Tuesday 20 January 2009

Opera 10 Alpha - Preview

Introduction
Opera 10 is the next generation of the popular, closed-source web browser built in Qt, and available on UNIX (including both Linux and FreeBSD), Mac and Windows platforms.

In this review I used the Qt 4 version of Opera 10 alpha, build 4102 (the .tar.gz package), but Opera 10 will be available using both Qt 3 and Qt 4 toolkits, so you can choose which one you prefer. I ran Opera in Debian Lenny (KDE 3.5.10) with all the updates to date.


Presto 2.2 engine
Opera 10 alpha is powered by the Presto 2.2 rendering engine, which, according to the website, should provide 'significant improvements in speed, performance and security'. Presto 2.2 also comes with improved CSS performance, web font support, and a score of 100/100 at the Acid3 test, where Firefox 3.0.5 gets 71/100 and Konqueror fails. Acid3 is a test page for web browsers which shows how much a browser follows web standards like DOM or JavaScript.


Impressions
At this stage, the interface is Nice Graphics by Flott Altså, the same one used in Opera 9.6, with apparently no changes. Currently, the alpha version does not come with Flash Player included by default. A bug I could catch was that sometimes when you click a widget (like the web pages scrolling bar or clicking on tabs) does not always work the first time you use it, so you will have to click it again. This happens completely random for me.

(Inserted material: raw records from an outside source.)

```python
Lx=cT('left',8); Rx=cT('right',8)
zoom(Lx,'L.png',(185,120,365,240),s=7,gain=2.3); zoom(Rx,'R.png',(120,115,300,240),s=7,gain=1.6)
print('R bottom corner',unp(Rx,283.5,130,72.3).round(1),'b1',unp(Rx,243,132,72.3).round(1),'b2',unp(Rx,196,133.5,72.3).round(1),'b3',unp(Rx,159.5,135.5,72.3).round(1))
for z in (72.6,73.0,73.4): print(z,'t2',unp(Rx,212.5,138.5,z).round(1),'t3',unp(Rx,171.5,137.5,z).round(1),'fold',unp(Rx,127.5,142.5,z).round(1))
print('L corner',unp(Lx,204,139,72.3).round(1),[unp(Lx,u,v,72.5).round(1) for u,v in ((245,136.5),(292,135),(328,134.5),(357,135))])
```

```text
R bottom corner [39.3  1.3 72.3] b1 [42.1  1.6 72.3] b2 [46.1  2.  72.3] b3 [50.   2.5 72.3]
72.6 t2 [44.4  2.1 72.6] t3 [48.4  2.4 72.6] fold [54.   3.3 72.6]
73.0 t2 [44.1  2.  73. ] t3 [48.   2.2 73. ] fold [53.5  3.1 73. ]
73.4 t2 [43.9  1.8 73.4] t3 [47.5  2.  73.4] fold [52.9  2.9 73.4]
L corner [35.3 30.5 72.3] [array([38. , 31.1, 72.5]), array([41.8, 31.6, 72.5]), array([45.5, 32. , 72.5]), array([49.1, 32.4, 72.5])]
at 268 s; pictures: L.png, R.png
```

Regarding stability, I was impressed to see that Opera 10 is pretty stable, even though it's still in alpha stage. No crashes occured while I used it for this review.

Currently Opera 10 does not include new features (except for the Presto engine), but these will be added pretty soon when it gets into beta phase.

Conclusion
There isn't much to say about Opera 10 alpha at this time, expect for the major change with the new version of the rendering engine. I truly hope for a stable release on Linux rather than lots of new features, since I already consider Opera full-featured, coming with an IRC client, BitTorrent client, widgets, great-looking, customisable themes, these being just a few.

4 comments:

Anonymous said...

Good review of a fine browser.

I have also been impressed with this alpha release as well.

I was impressed to have a developer answer my questions at the Opera forum.

Good product and good people. Can't ask for more.

der bronsen said...

Does the mail thing support GPG or OpenPGP?

Craciun Dan said...

I agree about the community situation hotdiggettydog, I too think Opera did great job with the forums and the free hosting of blogs. It's the kind of warmth which makes one stick to it. I also think their support for Opera on Linux is more serious than for other cross-platform, closed-source applications.

housetier: honestly I don't know because I never tried the mail function in Opera. Maybe you can ask on their forums, here.

Anonymous said...

Opera 10 has a built in upgrade process now. No longer will you have to download the new opera and run the upgrade.